Italiano: «Il mio futuro? Non sono ancora stato contattato da nessuno»
A Tuttosport: «Ogni elemento della società sa che dal proprio lavoro dipende un pezzo del successo. Ai ragazzi spiego che non devono mai adagiarsi o pensare che il loro tempo sia infinito»

Su Tuttosport una lunga intervista al tecnico dello Spezia, Vincenzo Italiano. Gli chiedono e ha un procuratore, o se almeno è intenzionato a cercarlo, visto che ci sono tanti club di prima fascia interessati a lui.
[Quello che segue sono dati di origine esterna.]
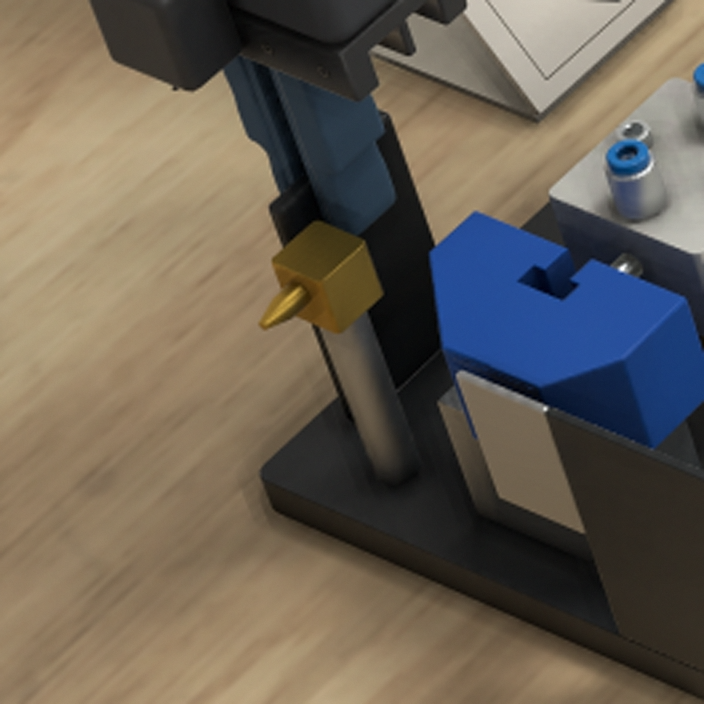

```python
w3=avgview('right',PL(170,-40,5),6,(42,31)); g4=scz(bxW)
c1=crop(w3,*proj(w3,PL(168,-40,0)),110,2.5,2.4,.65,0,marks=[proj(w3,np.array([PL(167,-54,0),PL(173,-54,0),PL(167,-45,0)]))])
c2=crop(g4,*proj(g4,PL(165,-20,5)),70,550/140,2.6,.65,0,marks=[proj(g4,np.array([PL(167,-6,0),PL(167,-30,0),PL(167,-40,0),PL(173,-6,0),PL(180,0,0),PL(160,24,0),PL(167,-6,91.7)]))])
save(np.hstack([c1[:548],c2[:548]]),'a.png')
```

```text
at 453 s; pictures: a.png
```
Ricordiamo che spesso, nelle scorse settimane, Italiano è stato indicato come uno dei possibili nomi per il post-Gattuso. Risponde:
«Mah, proprio un procuratore no. Ma è logico che quando si stilano i contratti sia necessaria la competenza di qualcuno esperto, di un avvocatori fiducia. Quanto al mio futuro professionale, sinceramente non sono ancora stato contattato da nessuno. Ma non nego che gli attestati di stima siano piacevoli e neppure nascondo che questo mestiere lo si fa anche per ambizione. Ma ora io ho in testa solo la salvezza dello Spezia».
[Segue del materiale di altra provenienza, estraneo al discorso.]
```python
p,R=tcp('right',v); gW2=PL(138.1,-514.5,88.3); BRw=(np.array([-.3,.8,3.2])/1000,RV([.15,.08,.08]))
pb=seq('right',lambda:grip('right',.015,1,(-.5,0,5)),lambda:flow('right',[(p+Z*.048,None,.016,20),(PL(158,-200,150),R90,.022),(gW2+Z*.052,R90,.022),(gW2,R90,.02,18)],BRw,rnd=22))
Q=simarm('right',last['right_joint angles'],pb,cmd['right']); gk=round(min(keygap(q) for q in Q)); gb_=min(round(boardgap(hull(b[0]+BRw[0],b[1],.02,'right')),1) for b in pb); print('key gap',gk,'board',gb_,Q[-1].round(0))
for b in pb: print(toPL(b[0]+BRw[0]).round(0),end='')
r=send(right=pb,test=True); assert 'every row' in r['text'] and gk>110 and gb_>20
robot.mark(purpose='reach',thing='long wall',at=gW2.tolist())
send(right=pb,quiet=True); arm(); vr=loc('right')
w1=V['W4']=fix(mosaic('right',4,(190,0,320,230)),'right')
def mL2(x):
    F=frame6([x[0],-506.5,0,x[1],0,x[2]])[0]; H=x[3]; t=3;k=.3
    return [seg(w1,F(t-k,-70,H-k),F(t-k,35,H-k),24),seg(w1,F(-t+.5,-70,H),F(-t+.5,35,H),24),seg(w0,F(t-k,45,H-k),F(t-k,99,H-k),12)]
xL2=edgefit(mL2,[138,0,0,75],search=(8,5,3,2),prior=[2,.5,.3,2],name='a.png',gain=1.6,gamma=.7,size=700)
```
Il segreto della squadra, dice, è la compattezza.
«Ogni elemento della società sa che dal proprio lavoro dipende un pezzo del successo. Anche il magazziniere, per esempio, sa che non può sbagliare la scelta dei tacchetti perché magari un difensore scivola e prendi gol. Con il ds Mauro Meluso, poi, si è instaurata un’intesa umana forte e sincera. Coinvolgiamo tutti nel lavoro. Ha presente il discorso che fece Guardiola ai dipendenti dopo aver vinto la Premier con il City? Ecco: la filosofia di condivisione è quella».
L’allenatore, spiega, deve usare un giusto mix di comportamenti.
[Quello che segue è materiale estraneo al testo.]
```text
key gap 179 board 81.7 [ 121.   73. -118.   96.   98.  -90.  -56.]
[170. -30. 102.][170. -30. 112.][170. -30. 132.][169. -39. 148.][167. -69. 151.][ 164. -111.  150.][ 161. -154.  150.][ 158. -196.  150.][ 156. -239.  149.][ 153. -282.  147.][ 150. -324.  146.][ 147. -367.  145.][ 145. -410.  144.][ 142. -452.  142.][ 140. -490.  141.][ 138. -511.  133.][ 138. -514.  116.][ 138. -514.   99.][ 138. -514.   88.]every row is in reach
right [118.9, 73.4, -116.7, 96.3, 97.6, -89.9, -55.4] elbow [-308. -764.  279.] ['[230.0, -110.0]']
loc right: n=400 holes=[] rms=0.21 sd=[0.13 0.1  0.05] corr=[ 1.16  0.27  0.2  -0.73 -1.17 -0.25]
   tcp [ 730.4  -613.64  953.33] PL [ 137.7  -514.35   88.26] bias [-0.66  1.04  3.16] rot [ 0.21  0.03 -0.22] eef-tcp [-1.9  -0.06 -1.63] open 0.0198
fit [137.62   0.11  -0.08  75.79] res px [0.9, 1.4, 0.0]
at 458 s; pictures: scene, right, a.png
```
«Bisogna capire quando è il momento di coinvolgere il gruppo e quando invece è necessario ‘gestire il singolo’. Di sicuro, quel che mi preme è far capire ai miei ragazzi che non devono mai commettere l’errore di adagiarsi o di pensare che il loro tempo sia infinito. Quando hai 20 anni ti puoi illudere che sia così, invece la bandiera a scacchi del traguardo arriva prima che tu te ne renda conto e guai se ti porti dietro i rimpianti. Ogni allenamento, ogni istante devono essere sfruttati per migliorarsi e loro temono perfino che gli parli di calcio se li incontro a cena. La verità è che facciamo il mestiere che sognavamo da bambini: è un delitto non sfruttare al massimo il tempo che abbiamo a disposizione. Questo, davvero, voglio inculcare ai miei giocatori: il resto arriva di conseguenza, glielo assicuro».